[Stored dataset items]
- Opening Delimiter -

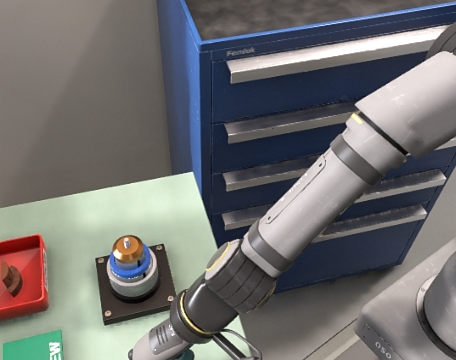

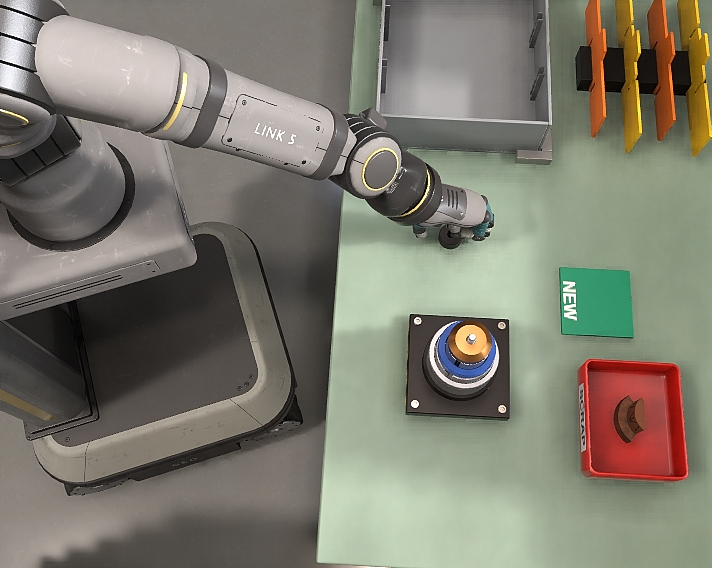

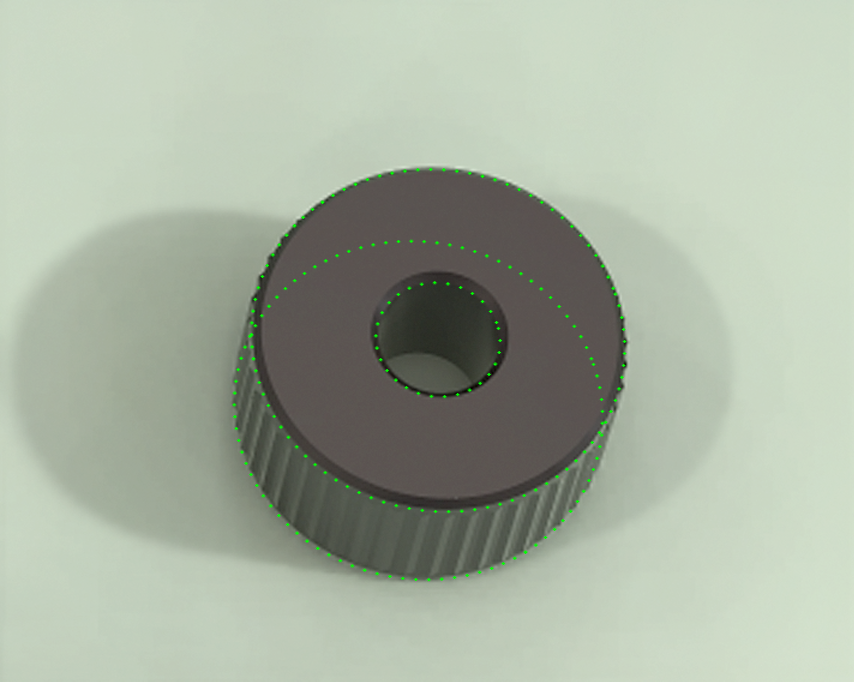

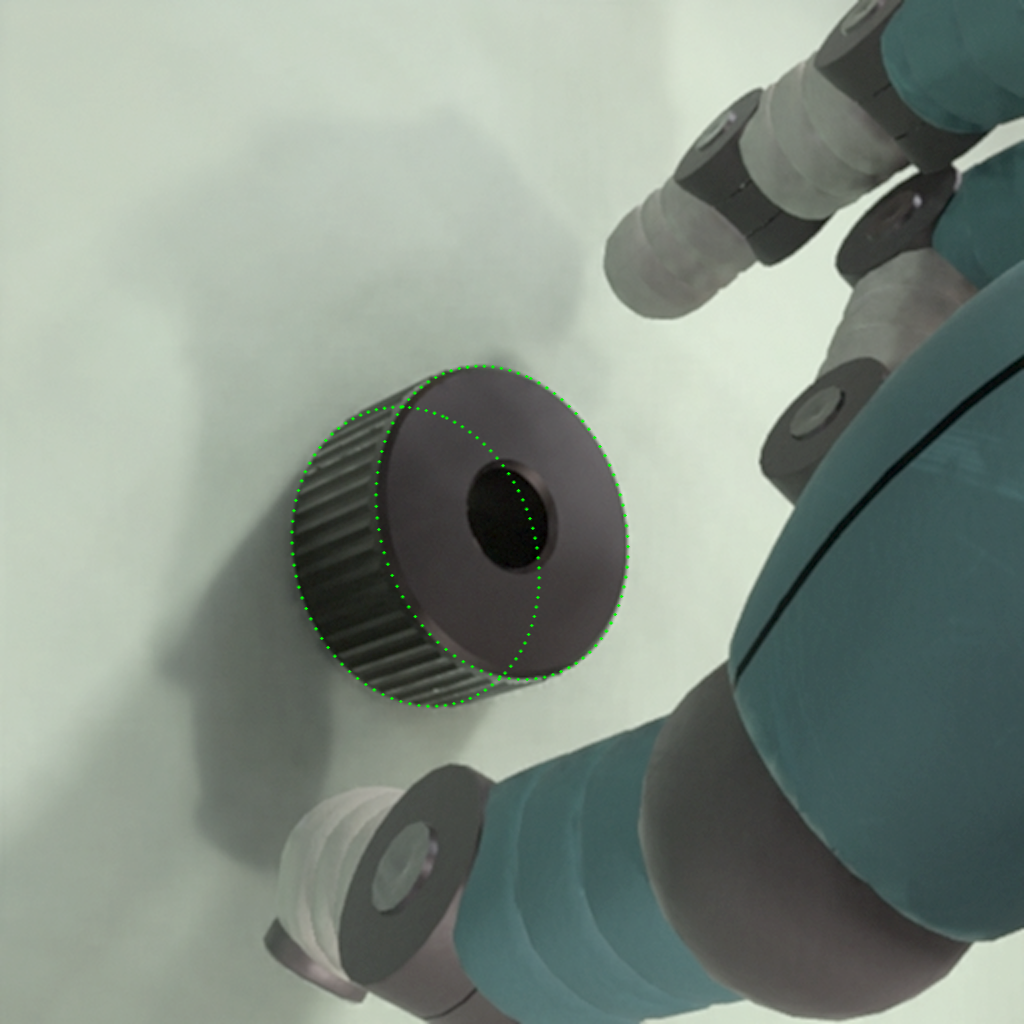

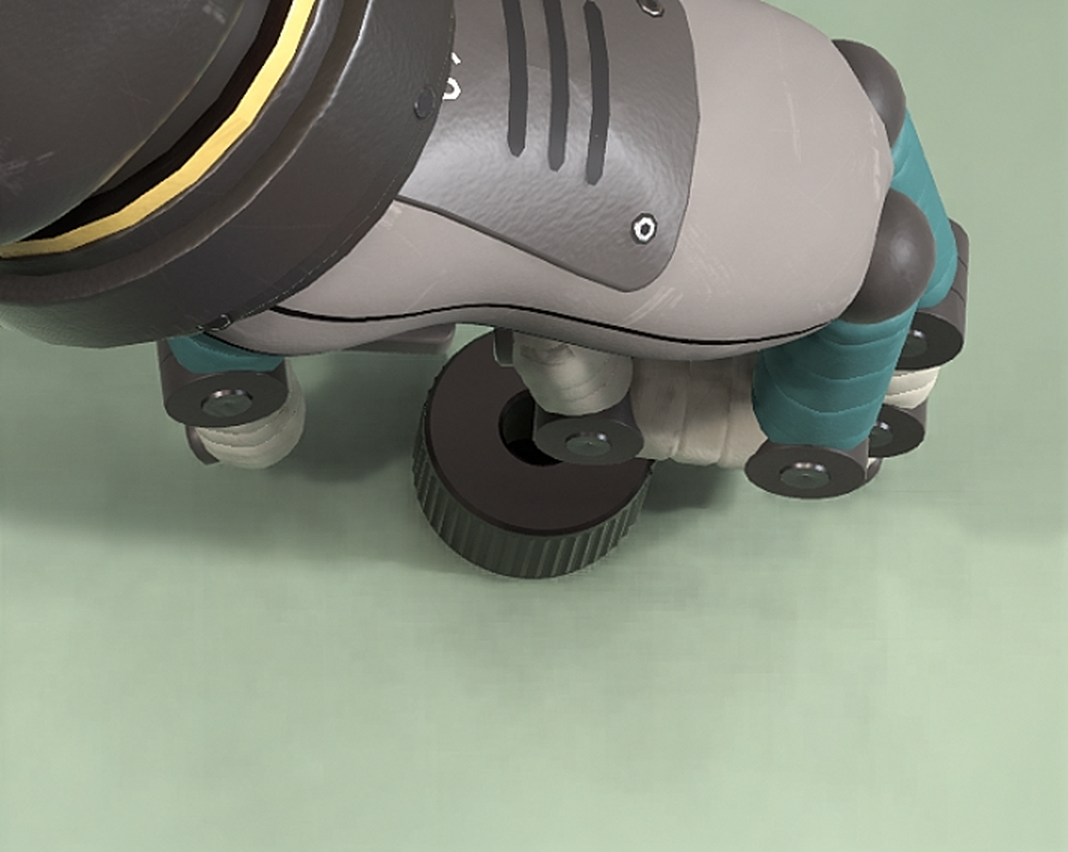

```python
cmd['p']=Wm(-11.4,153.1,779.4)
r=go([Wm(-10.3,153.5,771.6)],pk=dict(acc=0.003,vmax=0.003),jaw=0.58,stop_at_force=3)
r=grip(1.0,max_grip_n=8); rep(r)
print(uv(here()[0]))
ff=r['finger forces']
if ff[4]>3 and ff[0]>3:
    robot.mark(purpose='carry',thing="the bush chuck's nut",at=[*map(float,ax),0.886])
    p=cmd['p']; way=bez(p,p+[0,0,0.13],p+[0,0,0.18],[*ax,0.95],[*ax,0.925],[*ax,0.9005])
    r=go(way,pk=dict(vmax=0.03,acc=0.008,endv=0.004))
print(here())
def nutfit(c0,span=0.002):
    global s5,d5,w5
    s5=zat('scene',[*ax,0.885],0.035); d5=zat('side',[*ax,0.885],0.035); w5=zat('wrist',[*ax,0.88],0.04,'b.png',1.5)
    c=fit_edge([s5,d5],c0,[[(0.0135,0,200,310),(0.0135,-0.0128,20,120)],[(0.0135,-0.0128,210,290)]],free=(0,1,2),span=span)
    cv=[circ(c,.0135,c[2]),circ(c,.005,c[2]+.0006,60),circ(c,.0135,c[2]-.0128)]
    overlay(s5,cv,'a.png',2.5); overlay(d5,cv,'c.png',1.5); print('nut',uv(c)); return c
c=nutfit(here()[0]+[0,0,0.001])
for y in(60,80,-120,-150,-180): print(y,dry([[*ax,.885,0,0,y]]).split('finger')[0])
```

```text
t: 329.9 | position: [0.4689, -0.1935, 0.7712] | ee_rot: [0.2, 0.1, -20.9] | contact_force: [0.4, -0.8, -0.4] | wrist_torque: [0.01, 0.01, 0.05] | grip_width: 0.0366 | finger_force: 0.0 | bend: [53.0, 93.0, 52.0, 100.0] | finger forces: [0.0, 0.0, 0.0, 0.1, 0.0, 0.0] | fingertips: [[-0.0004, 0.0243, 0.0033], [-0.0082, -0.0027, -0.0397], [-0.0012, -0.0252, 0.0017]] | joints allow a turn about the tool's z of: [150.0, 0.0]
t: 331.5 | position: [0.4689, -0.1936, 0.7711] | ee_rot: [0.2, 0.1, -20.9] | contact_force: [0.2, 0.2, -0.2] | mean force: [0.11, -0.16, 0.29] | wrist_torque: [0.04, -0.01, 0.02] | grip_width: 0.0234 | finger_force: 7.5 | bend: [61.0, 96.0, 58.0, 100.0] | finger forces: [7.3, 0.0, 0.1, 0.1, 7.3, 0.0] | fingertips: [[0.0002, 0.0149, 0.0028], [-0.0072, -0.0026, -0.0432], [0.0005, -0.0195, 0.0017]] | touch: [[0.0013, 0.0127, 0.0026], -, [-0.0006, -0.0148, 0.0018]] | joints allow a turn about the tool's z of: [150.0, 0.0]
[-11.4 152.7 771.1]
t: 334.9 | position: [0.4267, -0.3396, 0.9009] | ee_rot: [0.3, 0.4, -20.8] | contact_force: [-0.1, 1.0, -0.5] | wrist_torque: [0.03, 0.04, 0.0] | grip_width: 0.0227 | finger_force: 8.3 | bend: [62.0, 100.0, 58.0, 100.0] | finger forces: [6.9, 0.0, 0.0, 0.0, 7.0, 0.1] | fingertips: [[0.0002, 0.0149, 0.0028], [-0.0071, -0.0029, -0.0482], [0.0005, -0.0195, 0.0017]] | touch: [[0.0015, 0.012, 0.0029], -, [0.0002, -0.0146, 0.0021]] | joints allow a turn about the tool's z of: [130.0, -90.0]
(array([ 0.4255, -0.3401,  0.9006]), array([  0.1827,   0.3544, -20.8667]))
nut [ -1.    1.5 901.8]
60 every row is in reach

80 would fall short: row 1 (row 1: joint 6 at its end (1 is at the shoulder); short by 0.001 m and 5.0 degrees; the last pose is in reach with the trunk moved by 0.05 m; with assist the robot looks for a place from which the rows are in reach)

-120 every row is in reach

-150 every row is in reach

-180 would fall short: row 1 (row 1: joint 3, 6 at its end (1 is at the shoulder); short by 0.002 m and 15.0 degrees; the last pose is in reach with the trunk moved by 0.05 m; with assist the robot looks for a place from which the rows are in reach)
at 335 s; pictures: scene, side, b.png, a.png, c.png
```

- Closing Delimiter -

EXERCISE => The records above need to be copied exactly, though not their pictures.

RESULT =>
```python
cmd['p']=Wm(-11.4,153.1,779.4)
r=go([Wm(-10.3,153.5,771.6)],pk=dict(acc=0.003,vmax=0.003),jaw=0.58,stop_at_force=3)
r=grip(1.0,max_grip_n=8); rep(r)
print(uv(here()[0]))
ff=r['finger forces']
if ff[4]>3 and ff[0]>3:
    robot.mark(purpose='carry',thing="the bush chuck's nut",at=[*map(float,ax),0.886])
    p=cmd['p']; way=bez(p,p+[0,0,0.13],p+[0,0,0.18],[*ax,0.95],[*ax,0.925],[*ax,0.9005])
    r=go(way,pk=dict(vmax=0.03,acc=0.008,endv=0.004))
print(here())
def nutfit(c0,span=0.002):
    global s5,d5,w5
    s5=zat('scene',[*ax,0.885],0.035); d5=zat('side',[*ax,0.885],0.035); w5=zat('wrist',[*ax,0.88],0.04,'b.png',1.5)
    c=fit_edge([s5,d5],c0,[[(0.0135,0,200,310),(0.0135,-0.0128,20,120)],[(0.0135,-0.0128,210,290)]],free=(0,1,2),span=span)
    cv=[circ(c,.0135,c[2]),circ(c,.005,c[2]+.0006,60),circ(c,.0135,c[2]-.0128)]
    overlay(s5,cv,'a.png',2.5); overlay(d5,cv,'c.png',1.5); print('nut',uv(c)); return c
c=nutfit(here()[0]+[0,0,0.001])
for y in(60,80,-120,-150,-180): print(y,dry([[*ax,.885,0,0,y]]).split('finger')[0])
```

```text
t: 329.9 | position: [0.4689, -0.1935, 0.7712] | ee_rot: [0.2, 0.1, -20.9] | contact_force: [0.4, -0.8, -0.4] | wrist_torque: [0.01, 0.01, 0.05] | grip_width: 0.0366 | finger_force: 0.0 | bend: [53.0, 93.0, 52.0, 100.0] | finger forces: [0.0, 0.0, 0.0, 0.1, 0.0, 0.0] | fingertips: [[-0.0004, 0.0243, 0.0033], [-0.0082, -0.0027, -0.0397], [-0.0012, -0.0252, 0.0017]] | joints allow a turn about the tool's z of: [150.0, 0.0]
t: 331.5 | position: [0.4689, -0.1936, 0.7711] | ee_rot: [0.2, 0.1, -20.9] | contact_force: [0.2, 0.2, -0.2] | mean force: [0.11, -0.16, 0.29] | wrist_torque: [0.04, -0.01, 0.02] | grip_width: 0.0234 | finger_force: 7.5 | bend: [61.0, 96.0, 58.0, 100.0] | finger forces: [7.3, 0.0, 0.1, 0.1, 7.3, 0.0] | fingertips: [[0.0002, 0.0149, 0.0028], [-0.0072, -0.0026, -0.0432], [0.0005, -0.0195, 0.0017]] | touch: [[0.0013, 0.0127, 0.0026], -, [-0.0006, -0.0148, 0.0018]] | joints allow a turn about the tool's z of: [150.0, 0.0]
[-11.4 152.7 771.1]
t: 334.9 | position: [0.4267, -0.3396, 0.9009] | ee_rot: [0.3, 0.4, -20.8] | contact_force: [-0.1, 1.0, -0.5] | wrist_torque: [0.03, 0.04, 0.0] | grip_width: 0.0227 | finger_force: 8.3 | bend: [62.0, 100.0, 58.0, 100.0] | finger forces: [6.9, 0.0, 0.0, 0.0, 7.0, 0.1] | fingertips: [[0.0002, 0.0149, 0.0028], [-0.0071, -0.0029, -0.0482], [0.0005, -0.0195, 0.0017]] | touch: [[0.0015, 0.012, 0.0029], -, [0.0002, -0.0146, 0.0021]] | joints allow a turn about the tool's z of: [130.0, -90.0]
(array([ 0.4255, -0.3401,  0.9006]), array([  0.1827,   0.3544, -20.8667]))
nut [ -1.    1.5 901.8]
60 every row is in reach

80 would fall short: row 1 (row 1: joint 6 at its end (1 is at the shoulder); short by 0.001 m and 5.0 degrees; the last pose is in reach with the trunk moved by 0.05 m; with assist the robot looks for a place from which the rows are in reach)

-120 every row is in reach

-150 every row is in reach

-180 would fall short: row 1 (row 1: joint 3, 6 at its end (1 is at the shoulder); short by 0.002 m and 15.0 degrees; the last pose is in reach with the trunk moved by 0.05 m; with assist the robot looks for a place from which the rows are in reach)
at 335 s; pictures: scene, side, b.png, a.png, c.png
```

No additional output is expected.